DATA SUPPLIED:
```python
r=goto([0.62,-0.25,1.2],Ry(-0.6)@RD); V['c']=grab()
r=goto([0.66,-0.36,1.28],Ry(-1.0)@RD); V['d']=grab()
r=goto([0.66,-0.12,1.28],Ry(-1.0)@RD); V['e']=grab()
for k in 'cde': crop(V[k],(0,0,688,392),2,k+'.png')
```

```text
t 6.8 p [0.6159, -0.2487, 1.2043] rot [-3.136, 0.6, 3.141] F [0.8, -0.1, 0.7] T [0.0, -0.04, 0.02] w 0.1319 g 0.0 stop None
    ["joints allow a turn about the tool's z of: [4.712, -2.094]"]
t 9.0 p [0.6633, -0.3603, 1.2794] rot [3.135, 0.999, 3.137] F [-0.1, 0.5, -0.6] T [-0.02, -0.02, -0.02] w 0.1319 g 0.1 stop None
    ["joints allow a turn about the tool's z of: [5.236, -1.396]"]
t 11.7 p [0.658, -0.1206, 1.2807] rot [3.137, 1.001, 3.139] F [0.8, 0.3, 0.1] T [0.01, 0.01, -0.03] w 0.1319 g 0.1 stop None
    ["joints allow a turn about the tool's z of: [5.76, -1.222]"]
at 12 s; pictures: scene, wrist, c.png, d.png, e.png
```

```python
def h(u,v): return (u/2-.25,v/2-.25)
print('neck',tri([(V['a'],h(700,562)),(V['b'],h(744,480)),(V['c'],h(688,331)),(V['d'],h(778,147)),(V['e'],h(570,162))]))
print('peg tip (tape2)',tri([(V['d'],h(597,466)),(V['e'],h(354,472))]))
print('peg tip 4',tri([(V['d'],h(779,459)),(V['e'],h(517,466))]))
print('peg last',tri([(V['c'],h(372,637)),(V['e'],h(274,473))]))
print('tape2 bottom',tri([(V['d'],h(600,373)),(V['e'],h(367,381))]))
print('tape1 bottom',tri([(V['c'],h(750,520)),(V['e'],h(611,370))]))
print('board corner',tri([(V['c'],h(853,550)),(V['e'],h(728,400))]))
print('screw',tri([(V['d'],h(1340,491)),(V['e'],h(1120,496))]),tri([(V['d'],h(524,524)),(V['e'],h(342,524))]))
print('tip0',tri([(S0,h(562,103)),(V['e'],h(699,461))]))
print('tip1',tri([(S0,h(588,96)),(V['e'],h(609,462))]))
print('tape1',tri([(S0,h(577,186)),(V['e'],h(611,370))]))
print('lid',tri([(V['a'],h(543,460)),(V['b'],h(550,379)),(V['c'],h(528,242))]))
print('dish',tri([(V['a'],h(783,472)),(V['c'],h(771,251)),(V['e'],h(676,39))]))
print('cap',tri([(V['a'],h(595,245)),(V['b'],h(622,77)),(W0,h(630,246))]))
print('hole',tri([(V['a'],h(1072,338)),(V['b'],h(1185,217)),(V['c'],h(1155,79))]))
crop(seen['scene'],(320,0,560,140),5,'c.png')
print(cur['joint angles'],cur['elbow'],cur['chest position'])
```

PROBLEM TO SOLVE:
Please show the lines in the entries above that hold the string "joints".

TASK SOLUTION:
    ["joints allow a turn about the tool's z of: [4.712, -2.094]"]
    ["joints allow a turn about the tool's z of: [5.236, -1.396]"]
    ["joints allow a turn about the tool's z of: [5.76, -1.222]"]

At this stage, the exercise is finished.